Ну, уж Грозному-то покаяние мешало злодействовать пренебрежимо мало. Однако продолжим:
"Но начиная от бездушных реформ Никона и Петра, когда началось вытравление и подавление русского национального духа, началось и выветривание покаяния, высушивание этой способности нашей. За чудовищную расправу со старообрядцами - кострами, щипцами, крюками и подземельями, еще два с половиной века продолженную бессмысленным подавлением двенадцати миллионов безответных безоружных соотечественников, разгоном их во все необжитые края и даже за края своей земли, - за тот грех господствующая церковь никогда не произнесла покаяния. И это не могло не лечь валуном на все русское будущее. А просто: в 1905 гонимых простили... (И то слишком поздно, так поздно, что самих гонителей это уже не могло спасти).
Весь петербургский период нашей истории - период внешнего величия, имперского чванства, все дальше уводил русский дух от раскаяния. Так далеко, что мы сумели на век или более передержать немыслимое крепостное право - теперь уже бoльшую часть своего народа, собственно наш народ содержа как рабов, не достойных звания человека. Так далеко, что и прорыв раскаяния мыслящего общества уже не мог вызвать умиротворения нравов, но окутал нас тучами нового ожесточения, ответными безжалостными ударами обрушился на нас же: невиданным террором и возвратом, через 70 лет, крепостного права еще худшего типа.

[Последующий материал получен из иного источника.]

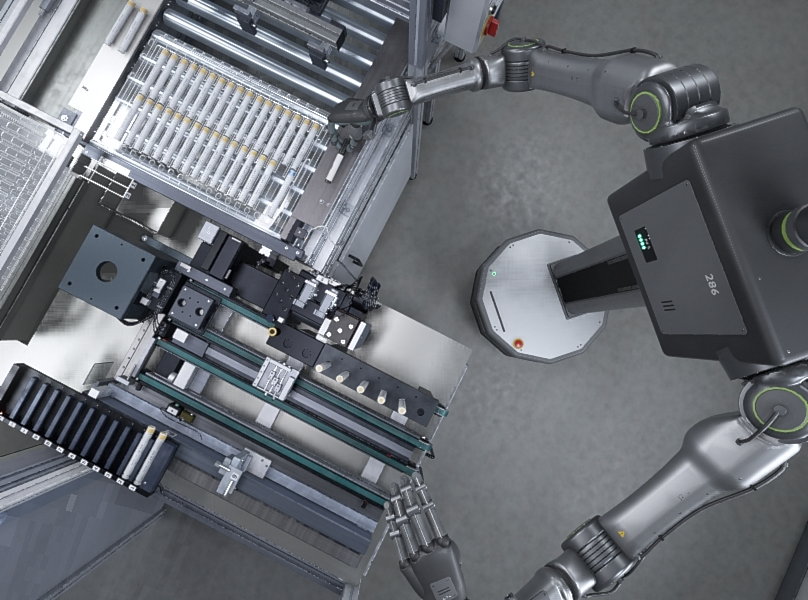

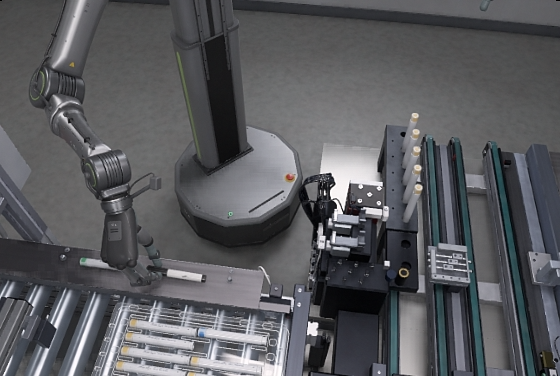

В XX веке благодатные дожди раскаяния уже не смягчали закалевшей русской почвы, выжженной учениями ненависти. За последние 60 лет мы не только теряли дар раскаяния в общественной жизни, но и осмеяли его. Опрометчиво было обронено и подвергнуто презрению это чувство, опустошено и то место в душе, где раскаяние, покаяние жило. Вот уже полвека мы движимы уверенностью, что виноваты царизм, патриоты, буржуи, социал-демократы, белогвардейцы, попы, эмигранты, диверсанты, кулаки, подкулачники, инженеры, вредители, оппозиционеры, враги народа, националисты, сионисты, империалисты, милитаристы, модернисты, - только не мы с тобой! Стало быть и исправляться не нам, а им. А они - не хотят, упираются. Так как же их исправлять, если не штыком (револьвером, колючей проволокой, голодом)?" (I, стр. 54-55. Курсив и разрядка Солженицына).